At first, I thought you were simple, direct, very intelligent, and brave. Later, I realized that you have chosen purity, taking everything seriously. What I see is you living passionately, moving forward courageously and freely. You always say that you are cold on the outside but warm on the inside, but in fact, the world is too cold and thin, and perhaps everyone feels cold at times. Your brave and passionate appearance deeply attracts me. How can someone who is truly cold love life so much? There must be a flame burning deep inside.
I like the way you look handsome in your big snowsuit, holding a snowboard and rushing towards the cable car without hesitation. I envy your passion for the outdoors and sports, and the joy you gain from them. Last time at Duolemeidi, I watched you freely glide past on the adjacent ski slope, with the backdrop of the unfinished framework of a five-star hotel. The world is so dramatic. In a terrible world, there are always exceptionally beautiful things that shine upon me.
The meaning of companionship is not just about being happy together, but also includes encouragement when climbing up a rock wall and support during difficult times. All of this will leave marks on each other.
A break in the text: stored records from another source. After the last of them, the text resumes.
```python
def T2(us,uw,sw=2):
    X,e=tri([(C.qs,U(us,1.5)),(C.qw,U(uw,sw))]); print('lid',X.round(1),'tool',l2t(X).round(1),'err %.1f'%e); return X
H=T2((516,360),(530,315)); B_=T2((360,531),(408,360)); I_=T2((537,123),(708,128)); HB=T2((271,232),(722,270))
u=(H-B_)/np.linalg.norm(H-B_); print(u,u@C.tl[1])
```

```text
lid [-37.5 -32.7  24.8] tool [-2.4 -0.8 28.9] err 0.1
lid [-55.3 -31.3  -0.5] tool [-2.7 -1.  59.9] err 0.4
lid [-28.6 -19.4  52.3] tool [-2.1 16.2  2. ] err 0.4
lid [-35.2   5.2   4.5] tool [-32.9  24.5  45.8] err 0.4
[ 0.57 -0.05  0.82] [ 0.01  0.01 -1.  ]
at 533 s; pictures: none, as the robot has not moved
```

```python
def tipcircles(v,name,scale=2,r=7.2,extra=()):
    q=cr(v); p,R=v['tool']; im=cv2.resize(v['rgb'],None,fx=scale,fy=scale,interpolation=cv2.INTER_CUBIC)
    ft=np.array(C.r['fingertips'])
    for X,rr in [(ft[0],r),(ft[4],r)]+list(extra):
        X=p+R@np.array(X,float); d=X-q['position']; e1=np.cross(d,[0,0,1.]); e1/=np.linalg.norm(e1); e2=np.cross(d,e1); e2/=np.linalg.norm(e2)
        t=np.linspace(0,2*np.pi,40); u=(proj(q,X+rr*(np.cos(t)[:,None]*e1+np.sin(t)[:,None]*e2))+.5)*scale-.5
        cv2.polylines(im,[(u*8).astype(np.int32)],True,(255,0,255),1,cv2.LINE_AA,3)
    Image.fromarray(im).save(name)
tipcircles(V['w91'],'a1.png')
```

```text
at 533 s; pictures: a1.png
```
I am quite prone to anxiety, and a lot of my energy is spent on planning, worrying, overturning, and planning again. But during this period of time, it feels like I have given myself away, replacing fear with anticipation of the unknown, and preparing myself to embrace more beautiful things. Occasionally, I still feel emotional and unconsciously escape, but I can visibly recover. I think this is mostly because of you. I also hope to give you strength, to see you become stronger and happier, and to work together towards our shared expectations.
When you first mentioned long-distance, I didn't think much of it and didn't see it as a problem. Then I found out that you will be leaving soon, and only then did I realize, "Ah... it's farther than I thought, and there doesn't seem to be much time left." But soon, the overwhelming excitement of a new life washed away those thoughts.
Time flies, it's already March, and it seems difficult not to think about the upcoming separation. I haven't had a chance to imagine the future days, but I am looking forward to everything that lies ahead, the open unknown. All we can do now is to embrace and welcome it more diligently, allowing the beautiful to happen.
Thank you for appearing in my life, it is the beginning of all this beauty.